Usually my retro deer culling diversion of choice is the evergreen Deer Hunter 2005. This year for a change I’ve been playing its contemporary and main rival, Hunting Unlimited 3.

Before SCS Software realised it was possible to make a lot of people extremely happy by producing great trucking sims, they made a fair number of people (mostly Americans) moderately happy by making solid hunting sims. The Czech-made Hunting Unlimited titles slopped onto the leaf litter between 2001 and 2009. From fairly fuzzy memory, none were finer than HU3, a 2004 release available currently – but not for much longer (the Steam offer ends in 30 hours) – for a tempting three quid.

For the price of a cup of coffee, you get to stalk and slay cougars, grizzlies, and eight species of ungulates, on six sizeable North American maps, and reduce Zambia’s populations of lions, elephants, and kudu. You don’t get the original release’s attractive gatefold CD sleeve with its embossed animal heads and bold boasts (‘America’s favourite hunting series!’ and ‘When it comes to hunting, there’s nothing more real.’)

Illogically, while the idea of killing polygonal pachyderms and African lions has never appealed to me, I’m perfectly willing to spend hours engineering the literal downfall of virtual mulies and whitetails. Maybe it’s because I’ve never watched a nature documentary showing deer mourning or grieving. Perhaps it’s because concocting a quick, conscience-salving backstory in my head is easier when arrogant pith-helmeted big game hunters are completely out of the mental picture.

Although HU3’s ramble zones are not quite as verdant as DH2005’s, what they lack in vegetation density, they make up for in scale, ambient audio, and scenic flourishes. Finding a plane wreck, ruined mission, spectacular waterfall, or spooky shack on the other side of a crested ridge, is almost as memorable as discovering a herd of huntables.

Because the lighting is so simple, the colour palette so muted, and there’s relatively few bushes, trees, rocks and tussocks, buck spotting in this title is kinder on old eyes than buck spotting in a modern equivalent would be. There’s still numerous occasions when you spot something promising in the far distance, scrutinise it with binoculars or telescopic sight, and discover it’s actually a stump or boulder. However, most of the time HU3 doesn’t feel like a 3D hidden object game.

Importantly, SCS weren’t afraid of making their customers work and walk. Even with ‘free hunt’ population densities set to high, you generally need to wander a while to locate targets.

Where HU3 couldn’t quite compete with its Brazilian-made peer, was in the animation and AI departments. The beasts in this sim don’t have quite the range of naturalistic movements, and often don’t react as plausibly when spooked.

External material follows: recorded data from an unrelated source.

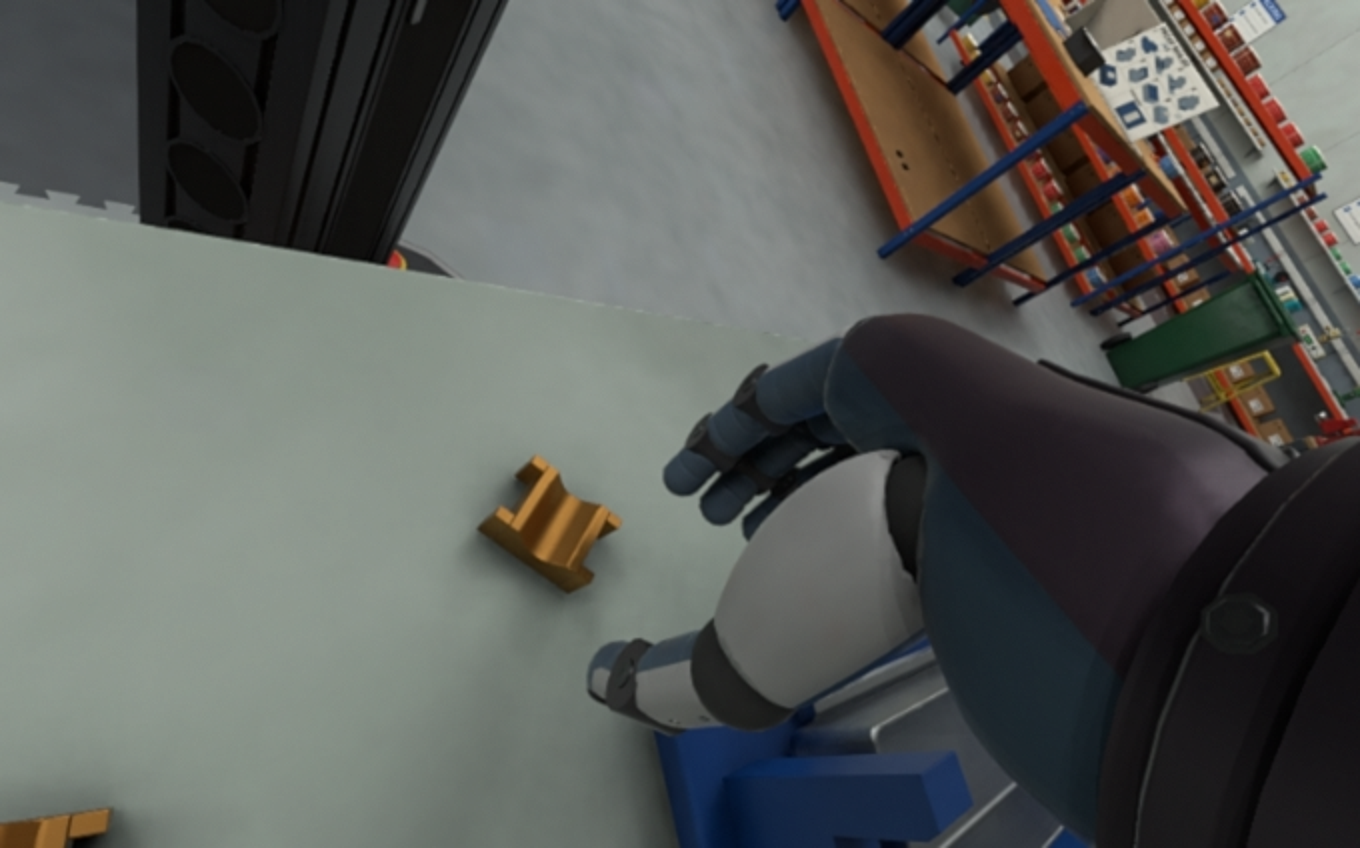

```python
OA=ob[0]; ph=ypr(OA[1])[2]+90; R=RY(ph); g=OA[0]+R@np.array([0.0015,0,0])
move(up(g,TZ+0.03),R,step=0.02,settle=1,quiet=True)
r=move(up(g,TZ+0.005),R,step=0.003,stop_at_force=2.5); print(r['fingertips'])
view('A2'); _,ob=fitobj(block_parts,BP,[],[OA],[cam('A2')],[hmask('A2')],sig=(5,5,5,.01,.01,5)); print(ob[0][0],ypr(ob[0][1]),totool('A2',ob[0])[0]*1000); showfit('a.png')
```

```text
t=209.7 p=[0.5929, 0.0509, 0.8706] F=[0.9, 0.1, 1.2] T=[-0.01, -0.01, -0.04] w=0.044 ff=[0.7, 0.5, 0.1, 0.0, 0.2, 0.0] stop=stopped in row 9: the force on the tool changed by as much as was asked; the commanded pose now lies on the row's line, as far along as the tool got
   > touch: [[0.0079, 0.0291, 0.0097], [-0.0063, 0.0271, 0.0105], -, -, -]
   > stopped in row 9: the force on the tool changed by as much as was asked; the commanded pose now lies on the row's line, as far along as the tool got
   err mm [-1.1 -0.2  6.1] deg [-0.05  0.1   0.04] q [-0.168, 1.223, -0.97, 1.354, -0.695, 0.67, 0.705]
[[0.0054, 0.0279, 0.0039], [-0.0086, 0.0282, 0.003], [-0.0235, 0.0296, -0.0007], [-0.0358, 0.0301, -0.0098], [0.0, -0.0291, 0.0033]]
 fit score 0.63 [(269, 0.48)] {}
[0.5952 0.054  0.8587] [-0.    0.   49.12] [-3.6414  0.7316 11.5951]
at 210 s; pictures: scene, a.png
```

In Southlogic’s classic the price of missing a shot or lightly wounding an animal can be high. In this passable substitute, second chances aren’t unusual as evaders and bleeders generally don’t go all that far. This characteristic, in combination with the absence of a difficulty slider in the options, might be a problem if the thoughtful Praguers hadn’t provided challenge stiffeners in the form of bows, handguns, and a muzzleloader.
* * *
Outlaws + Handful of Missions Remaster

Favourite level… favourite demo… favourite soundtrack… favourite cutscenes… If I had to put together personal Top Fives in categories such as these, LucasArts’ 1997 Old West shooter would probably feature in all of them. Indeed the original is so dear to me I fired up Nightdive’s remaster with more than a hint of trepidation.

Even if the refurbishment had been handled sensitively, £24 for a gilded lily seemed a tad steep. Could the new version really prove almost five times better than the £5 versions that Steam and GOG have been selling for years?

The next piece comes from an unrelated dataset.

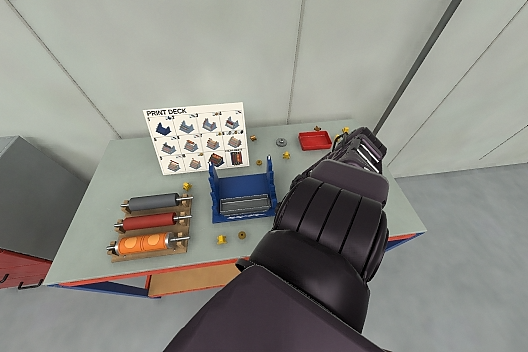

Three hours of rapt fan-firing, shotgunning, dynamite hurling, and canteen slurping later, while I’m happy to report that Nightdive have updated fairly tenderly, none of the changes I’ve seen so far justify that hefty price hike.

Having proper widescreen support and new high-res pin-sharp sprites and textures? Nice, but folk used to playing Outlaws at 1280 x 960 through DREAMM are unlikely to be blown away by the leap in clarity.

^ Outlaws + DREAMM

^ Outlaws Remaster

Weapon wheel and an archive filled with previously unseen LucasArts development assets? Again, better than a poke in the eye with a sharp stick, but hardly heaven-sent.

The new menu screen art is arguably inferior to what went before, and, like the profusion of company intro videos and slightly increased mission load times that come with Nightdive’s incarnation, may cause Outlaws old timers to purse their lips.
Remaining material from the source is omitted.